You might want to try connecting R6 and R(GKW) to the other side of D2.

Alternatevly, you could power the pull ups not thru VDD but thru a (free?) pin on the procerssor; do be sure to bypass the pin and add some resistive isolation, say 100 ohms/0.1uF.

 

Thanks guys, I'll try those suggestions.

 

I've had a further play around with this and it is definitely leakage through the ATMega when the Mega has no power. Moving the pull-ups didn't make a great deal of difference. It's almost like the RTC has a detection circuit that senses of the I2C bus is connected and powers it up if it is, I get this impression because when I pull and then remake the connections to the Mega it can take a short while for the current draw from the battery to step up.

I need to look into what happens when the processor sleeps (the aim is to have the processor sleep most of the time anyway) and possibly implement John's suggestion of powering the processor off the backup battery.

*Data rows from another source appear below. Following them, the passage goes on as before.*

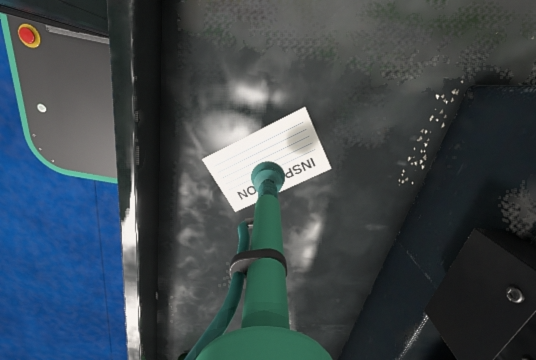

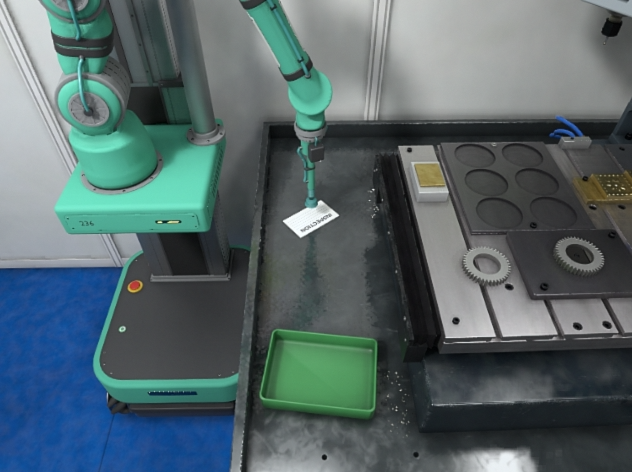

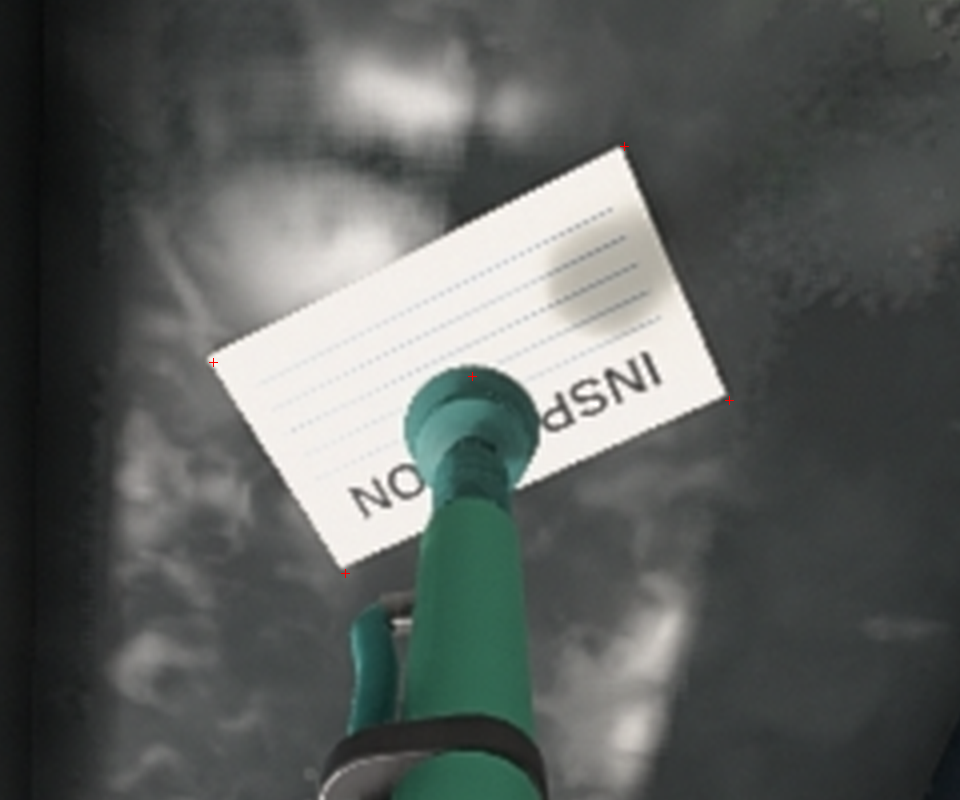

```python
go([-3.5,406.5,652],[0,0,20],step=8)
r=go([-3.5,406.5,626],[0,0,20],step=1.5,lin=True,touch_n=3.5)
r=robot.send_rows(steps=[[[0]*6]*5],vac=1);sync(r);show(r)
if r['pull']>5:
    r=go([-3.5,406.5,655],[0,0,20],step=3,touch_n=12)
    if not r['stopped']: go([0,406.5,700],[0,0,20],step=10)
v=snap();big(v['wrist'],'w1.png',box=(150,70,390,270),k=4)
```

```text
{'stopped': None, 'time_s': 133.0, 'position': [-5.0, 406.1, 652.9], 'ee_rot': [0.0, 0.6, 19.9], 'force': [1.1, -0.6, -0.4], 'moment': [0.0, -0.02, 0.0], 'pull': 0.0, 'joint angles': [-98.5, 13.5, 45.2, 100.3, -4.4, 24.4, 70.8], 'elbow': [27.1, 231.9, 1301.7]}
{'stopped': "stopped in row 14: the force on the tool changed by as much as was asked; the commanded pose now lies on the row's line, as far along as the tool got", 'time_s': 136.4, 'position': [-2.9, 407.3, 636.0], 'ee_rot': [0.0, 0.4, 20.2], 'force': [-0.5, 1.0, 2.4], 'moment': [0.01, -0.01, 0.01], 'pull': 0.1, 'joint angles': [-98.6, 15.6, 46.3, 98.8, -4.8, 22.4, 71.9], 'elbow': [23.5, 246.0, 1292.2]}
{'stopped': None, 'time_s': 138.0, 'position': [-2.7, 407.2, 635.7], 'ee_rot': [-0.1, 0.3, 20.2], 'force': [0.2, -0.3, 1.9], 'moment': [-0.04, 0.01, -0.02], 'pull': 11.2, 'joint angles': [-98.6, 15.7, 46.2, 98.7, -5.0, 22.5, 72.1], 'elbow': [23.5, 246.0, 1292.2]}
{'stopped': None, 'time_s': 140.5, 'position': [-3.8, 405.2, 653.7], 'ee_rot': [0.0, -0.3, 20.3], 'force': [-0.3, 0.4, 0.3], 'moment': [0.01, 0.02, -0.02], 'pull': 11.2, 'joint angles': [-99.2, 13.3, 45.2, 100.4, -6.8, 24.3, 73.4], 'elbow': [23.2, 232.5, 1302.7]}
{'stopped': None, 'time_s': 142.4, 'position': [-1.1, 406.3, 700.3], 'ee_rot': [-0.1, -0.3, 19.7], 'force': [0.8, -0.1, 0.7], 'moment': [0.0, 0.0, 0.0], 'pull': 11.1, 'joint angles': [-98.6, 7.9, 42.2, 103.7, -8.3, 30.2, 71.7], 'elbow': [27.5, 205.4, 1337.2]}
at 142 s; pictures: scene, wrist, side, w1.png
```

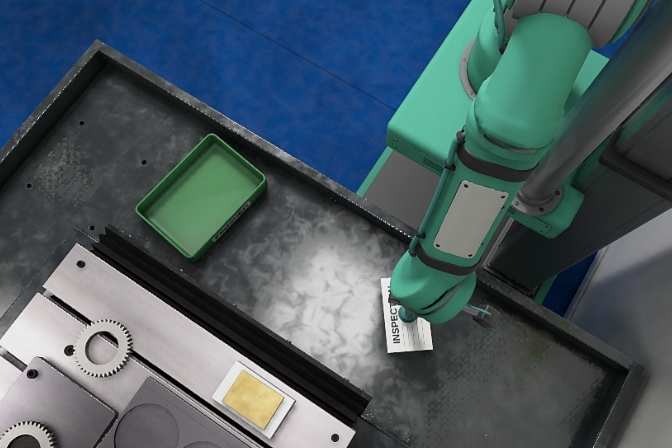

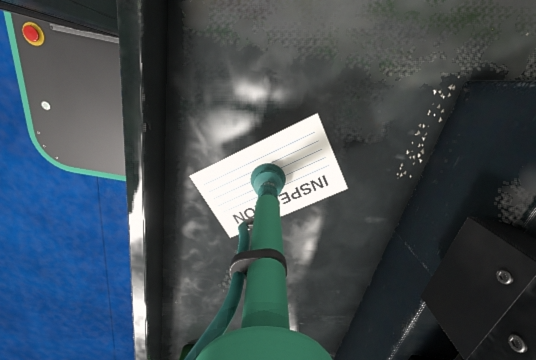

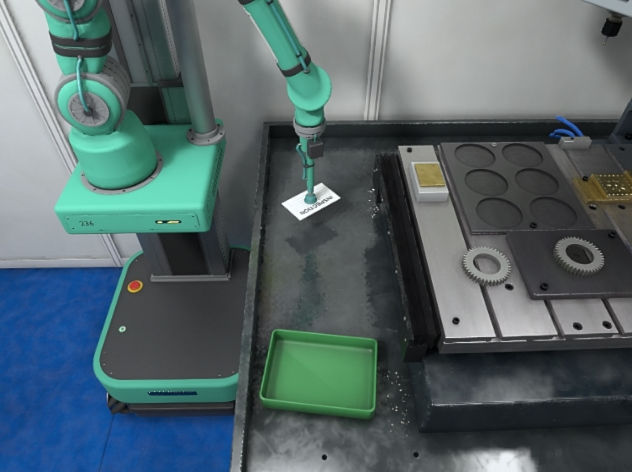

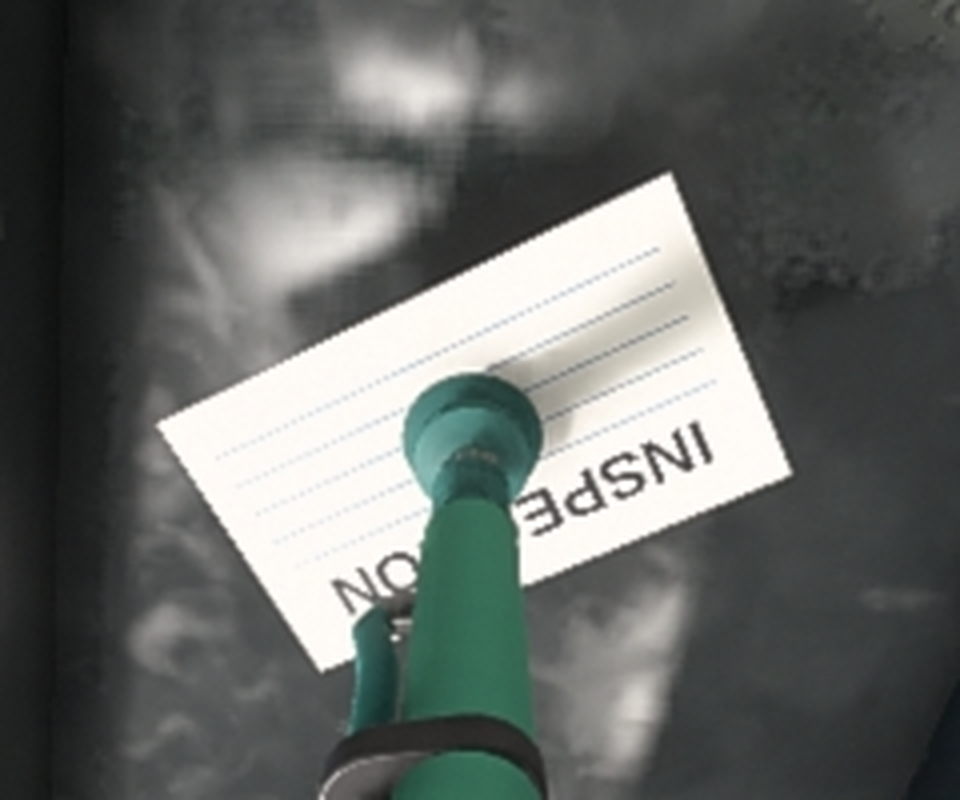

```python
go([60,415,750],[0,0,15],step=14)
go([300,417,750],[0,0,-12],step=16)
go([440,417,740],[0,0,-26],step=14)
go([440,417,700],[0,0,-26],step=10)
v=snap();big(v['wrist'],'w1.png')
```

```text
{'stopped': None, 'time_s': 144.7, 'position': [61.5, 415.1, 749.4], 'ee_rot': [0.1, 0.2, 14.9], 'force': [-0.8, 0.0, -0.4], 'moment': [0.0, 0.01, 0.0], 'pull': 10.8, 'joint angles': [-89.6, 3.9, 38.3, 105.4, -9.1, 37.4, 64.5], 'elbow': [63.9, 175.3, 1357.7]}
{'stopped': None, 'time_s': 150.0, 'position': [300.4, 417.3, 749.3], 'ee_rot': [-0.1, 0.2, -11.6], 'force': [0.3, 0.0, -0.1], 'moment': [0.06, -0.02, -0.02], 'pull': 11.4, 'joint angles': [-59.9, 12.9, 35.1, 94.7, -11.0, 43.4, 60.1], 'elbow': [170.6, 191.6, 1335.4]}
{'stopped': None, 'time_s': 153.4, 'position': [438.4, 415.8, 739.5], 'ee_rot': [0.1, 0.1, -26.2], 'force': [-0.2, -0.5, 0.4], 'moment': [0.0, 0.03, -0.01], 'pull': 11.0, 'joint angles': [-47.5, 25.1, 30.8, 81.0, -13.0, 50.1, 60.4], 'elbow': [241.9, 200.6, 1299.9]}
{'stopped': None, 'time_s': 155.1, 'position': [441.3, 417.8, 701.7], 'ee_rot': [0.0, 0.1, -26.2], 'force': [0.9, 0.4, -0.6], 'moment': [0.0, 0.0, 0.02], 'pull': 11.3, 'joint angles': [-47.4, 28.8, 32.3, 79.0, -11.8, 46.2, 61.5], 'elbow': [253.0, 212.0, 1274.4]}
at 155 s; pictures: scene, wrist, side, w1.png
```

It's worth noting that there are other RTCs available which have a separate battery input and internally cut over on power failure – I may look into these. It's also worth noting in the context of this thread (in case anyone stumbles across it in future) that there are specific I2C bus isolator chips – e.g. ADUM1251

 

Ah... I think I see the sneak path: it's the INT output driving PD2. Signal lines can supply power thru the ESD diodes... kinda a common thing though surprising the first time it smacks you in the face.

I think I see where you put a battery into the clock, that is a battery killer. My preferred RTS chip is the PCF2129A, which does just about everything you want including containing the crystal. Handles the battery itself off a dedicated pin.

SOIC SMD package, about 3 bucks in single quantity.

 

Thanks Ernie, the PCF2129A looks interesting, unfortunately it does not seem to be readily available in the UK and postage from the US is just not worth it.

I've looked at others such as the Maxim DS1305 and the ST M41T81 but given where I am at with this I think I'm just going to put a stand-by switch in there that isolates the I2C bus. For a quick battery change a few seconds of 1.3mA from the backup battery is not an issue. For longer disconnections where it is desirable to maintain the clock then I flip the unit to standby. Not the neatest solution but workable for now.

 

Not long after typing the above I was hit by a better solution -isolate the ground at the RTC when the main power goes off. It's easy to implement, I've just tried it with a transistor in the ground path and it works reasonably well, battery current down to 100uA. It would be nice to find something with less leakage...